Les bâtisseurs, A Martin BUBER
De la loi
Pour Monsieur Elie CHETRIT qui est lui aussi, à sa façon, un bâtisseur.
Tous tes fils seront des disciples de Dieu et grande sera la paix de tes fils (Isaïe 54 ;13). Ne lis pas banayikh, tes fils mais plutôt bonayikh, tes bâtisseurs.
Très estimé ami,
En lisant vos Discours sur le judaïsme, je m’étonne de voir qu’ils forment aujourd’hui un petit recueil de toute une décennie et que vous êtes devenu le héraut et le défenseur de nos générations, la mienne autant que la suivante. Dans le vif débat dans lequel une première lecture de ces Discours a entraîné nos pensée, on pouvait perdre de vue ce fait ; mais en les parcourant de nouveau à tête reposée, sans en faire une lecture objective mais avec, comment dire, une certaine excitation autobiographique, il nous apparaît alors clairement que ce sont là nos propres mots que vous avez été le premier à prononcer.

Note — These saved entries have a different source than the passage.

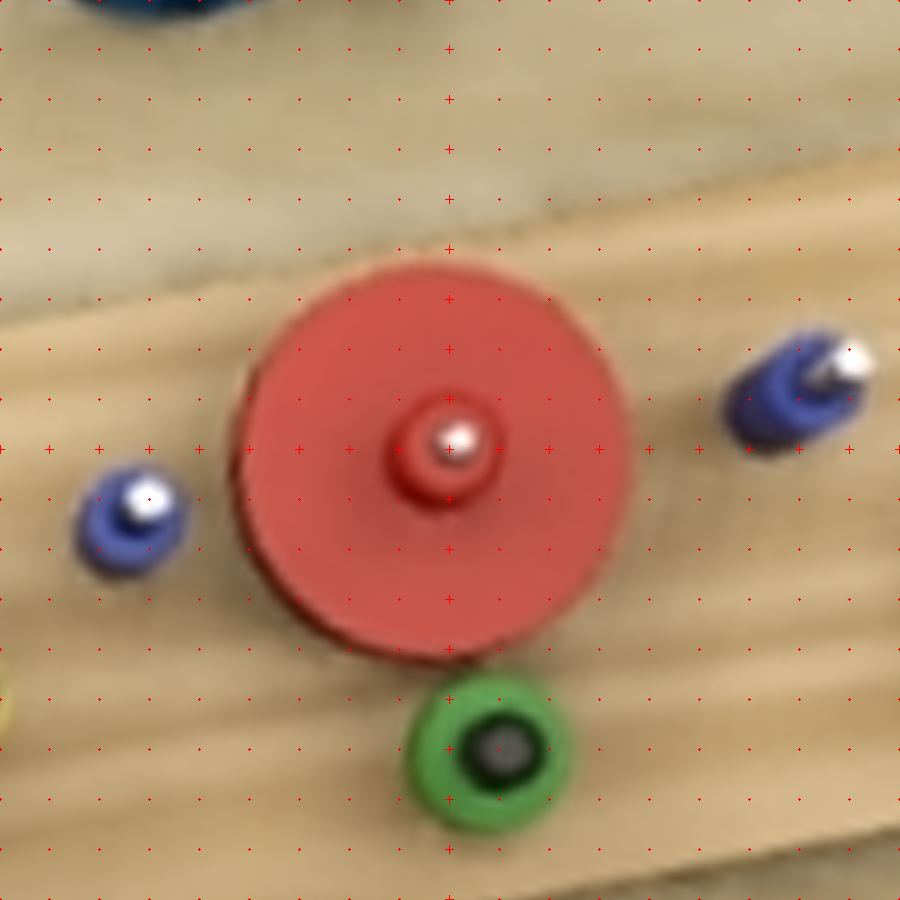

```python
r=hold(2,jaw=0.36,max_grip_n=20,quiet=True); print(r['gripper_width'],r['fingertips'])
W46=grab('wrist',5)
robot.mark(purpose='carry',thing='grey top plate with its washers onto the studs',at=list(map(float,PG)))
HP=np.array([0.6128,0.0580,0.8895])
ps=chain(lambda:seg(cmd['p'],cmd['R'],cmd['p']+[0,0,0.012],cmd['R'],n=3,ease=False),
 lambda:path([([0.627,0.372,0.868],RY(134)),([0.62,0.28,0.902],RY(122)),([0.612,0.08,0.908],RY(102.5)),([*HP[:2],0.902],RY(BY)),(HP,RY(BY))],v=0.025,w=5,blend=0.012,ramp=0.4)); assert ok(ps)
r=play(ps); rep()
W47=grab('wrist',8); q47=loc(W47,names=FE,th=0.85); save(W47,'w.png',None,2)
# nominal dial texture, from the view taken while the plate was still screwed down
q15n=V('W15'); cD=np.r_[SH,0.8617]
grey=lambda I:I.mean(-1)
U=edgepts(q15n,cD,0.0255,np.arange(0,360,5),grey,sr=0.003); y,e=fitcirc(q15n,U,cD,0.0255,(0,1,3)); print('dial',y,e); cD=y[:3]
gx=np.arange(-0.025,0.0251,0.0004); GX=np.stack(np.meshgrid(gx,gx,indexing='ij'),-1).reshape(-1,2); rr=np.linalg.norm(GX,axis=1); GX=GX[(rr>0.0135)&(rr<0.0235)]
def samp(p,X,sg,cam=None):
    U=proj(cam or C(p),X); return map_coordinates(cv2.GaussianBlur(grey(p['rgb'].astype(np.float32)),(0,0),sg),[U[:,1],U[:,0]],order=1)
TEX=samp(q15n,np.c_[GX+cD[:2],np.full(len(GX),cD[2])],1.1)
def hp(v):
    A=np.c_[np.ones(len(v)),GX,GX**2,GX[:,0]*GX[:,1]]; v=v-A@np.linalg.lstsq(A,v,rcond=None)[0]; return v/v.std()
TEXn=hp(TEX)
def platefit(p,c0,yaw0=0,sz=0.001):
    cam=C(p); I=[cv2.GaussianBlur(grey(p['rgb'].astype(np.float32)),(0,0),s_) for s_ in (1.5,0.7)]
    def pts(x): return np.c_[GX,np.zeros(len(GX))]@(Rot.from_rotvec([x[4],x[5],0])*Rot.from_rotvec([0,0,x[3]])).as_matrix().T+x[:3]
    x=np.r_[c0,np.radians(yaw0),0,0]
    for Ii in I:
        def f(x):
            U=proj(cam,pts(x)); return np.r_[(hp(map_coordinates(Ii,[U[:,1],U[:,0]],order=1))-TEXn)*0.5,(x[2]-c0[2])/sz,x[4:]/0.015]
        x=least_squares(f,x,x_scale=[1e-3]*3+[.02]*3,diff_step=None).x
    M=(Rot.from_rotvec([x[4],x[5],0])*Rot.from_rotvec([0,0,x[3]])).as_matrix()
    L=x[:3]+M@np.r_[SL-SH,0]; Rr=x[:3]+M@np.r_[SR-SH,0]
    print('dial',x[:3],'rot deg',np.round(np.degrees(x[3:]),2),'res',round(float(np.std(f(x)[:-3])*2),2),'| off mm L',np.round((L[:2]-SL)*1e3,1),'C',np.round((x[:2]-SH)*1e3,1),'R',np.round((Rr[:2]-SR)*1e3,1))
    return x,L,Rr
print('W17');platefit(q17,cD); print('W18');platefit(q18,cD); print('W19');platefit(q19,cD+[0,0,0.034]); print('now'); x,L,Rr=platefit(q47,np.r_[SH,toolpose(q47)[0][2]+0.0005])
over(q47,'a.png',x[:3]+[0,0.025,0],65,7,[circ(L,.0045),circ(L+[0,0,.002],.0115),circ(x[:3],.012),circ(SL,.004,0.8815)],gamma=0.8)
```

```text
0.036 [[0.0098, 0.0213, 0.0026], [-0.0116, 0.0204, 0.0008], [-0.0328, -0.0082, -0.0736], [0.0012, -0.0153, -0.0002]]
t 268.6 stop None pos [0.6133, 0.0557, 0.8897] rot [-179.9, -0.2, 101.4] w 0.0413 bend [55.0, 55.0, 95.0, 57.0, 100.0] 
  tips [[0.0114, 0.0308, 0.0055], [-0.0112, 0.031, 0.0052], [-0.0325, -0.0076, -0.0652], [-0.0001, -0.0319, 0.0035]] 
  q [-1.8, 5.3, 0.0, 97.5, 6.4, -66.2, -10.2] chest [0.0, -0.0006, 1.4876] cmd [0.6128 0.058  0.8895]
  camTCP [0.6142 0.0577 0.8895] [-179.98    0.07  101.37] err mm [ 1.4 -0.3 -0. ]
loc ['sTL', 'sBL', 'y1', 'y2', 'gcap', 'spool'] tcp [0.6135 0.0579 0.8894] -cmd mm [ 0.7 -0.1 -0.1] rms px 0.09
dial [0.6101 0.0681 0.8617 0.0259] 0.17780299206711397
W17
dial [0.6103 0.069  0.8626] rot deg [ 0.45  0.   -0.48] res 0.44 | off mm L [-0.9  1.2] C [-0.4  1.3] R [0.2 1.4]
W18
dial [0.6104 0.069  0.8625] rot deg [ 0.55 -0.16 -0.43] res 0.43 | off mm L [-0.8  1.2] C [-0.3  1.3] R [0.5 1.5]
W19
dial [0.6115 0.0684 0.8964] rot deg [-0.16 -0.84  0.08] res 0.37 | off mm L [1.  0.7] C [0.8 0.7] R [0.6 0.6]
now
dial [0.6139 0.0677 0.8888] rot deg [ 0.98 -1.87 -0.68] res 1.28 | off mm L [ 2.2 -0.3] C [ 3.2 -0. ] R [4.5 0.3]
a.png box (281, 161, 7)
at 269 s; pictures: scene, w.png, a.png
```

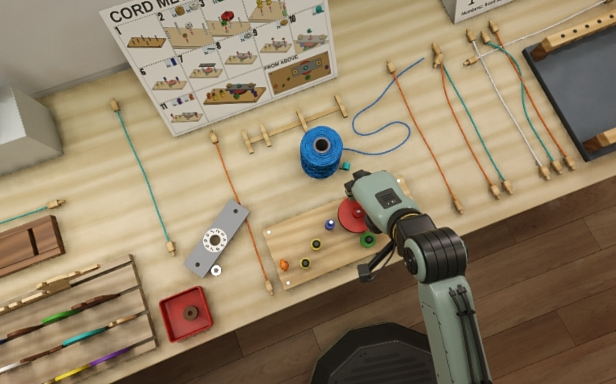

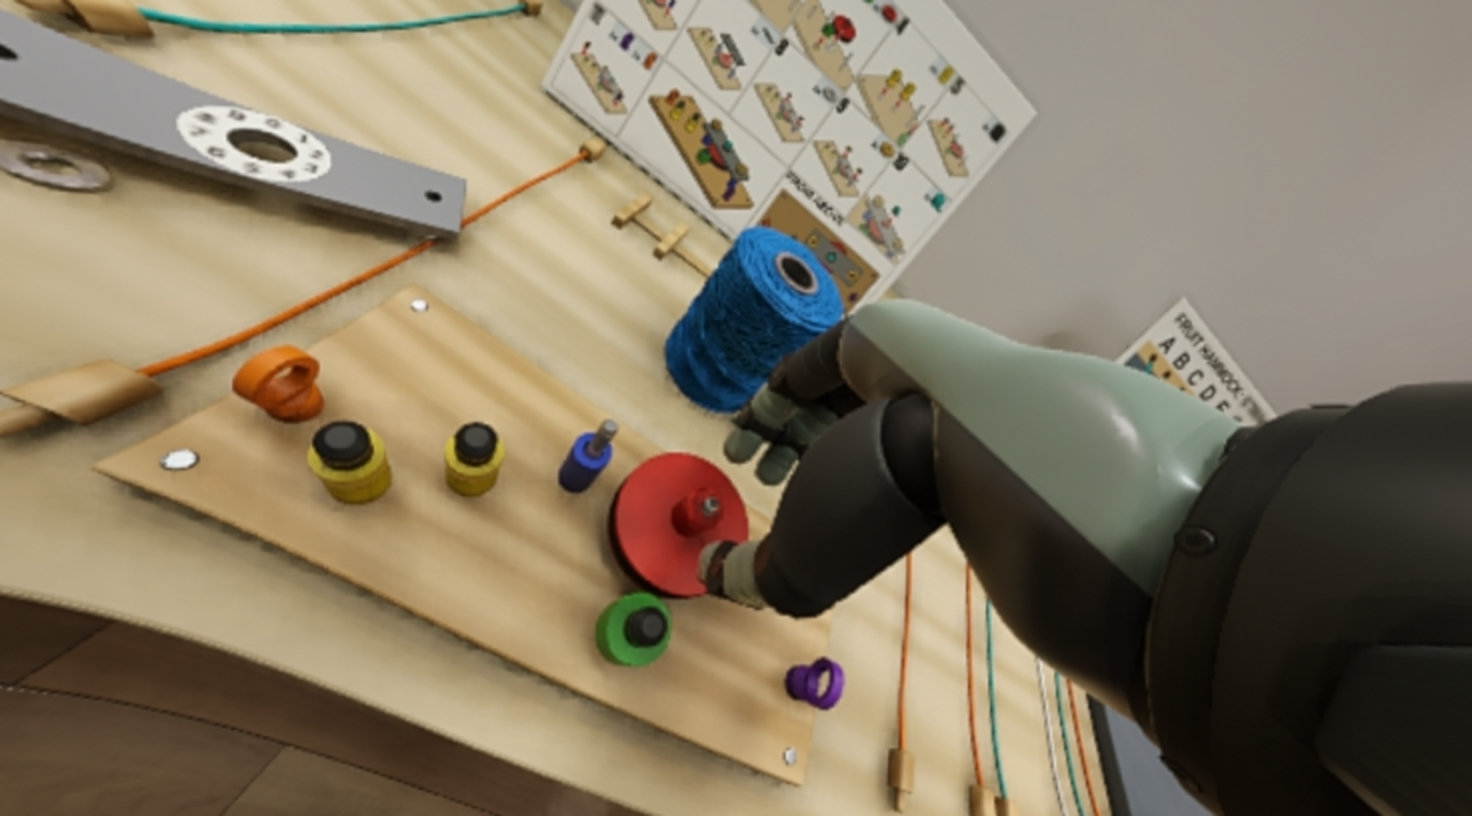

Comme le montre l’introduction, vous avez été vous aussi sous l’emprise d’une rétrospective autobiographique en relisant globalement ces huit discours. Non pas dans l’esprit d’une rétrospective historique car vous n’aviez pas encore le recul nécessaire, ni par rapport à vous même ni par rapport aux Discours en question. Il s’agit plutôt d’un examen personnel du passé à l’aune du présent et en vue de l’avenir. Vous savez combien je me sens justement proche de l’auteur de cette introduction. En la lisant pour la première fois il y a quelques mois, j’accueillis en toute bonne foi l’assurance que votre état d’esprit actuel à partir duquel vous vous penchiez sur le chemin parcouru ne représentait pour vous qu’une clarification et non pas une conversion. C’est seulement ayant maintenant ces paroles en mémoire que je procède à une relecture de vos propos d’alors et que je comprends comment vous avez pu dire ce que vous avez dit et que vous êtes le seul à pouvoir le faire. C’est que la parole ne demeure pas l’apanage exclusif de son auteur ; celui auquel elle s’adresse, celui qui l’entend et ceux qui la relèvent, tous ceux là en deviennent les copropriétaires. La fortune que cette parole connaît auprès de ces personnes est bien la leur, voire même bien plus que ce qu’entendait son auteur originel en la prononçant. Or, pour les auditeurs et les lecteurs de ces Discours, cette nouvelle introduction résonne plus comme une conversion que comme une simple clarification. A vos yeux, il ne s’agissait que d’une clarification car vous êtes resté le même, mais pour vos paroles il s’agissait bien d’une conversion, une authentique métamorphose.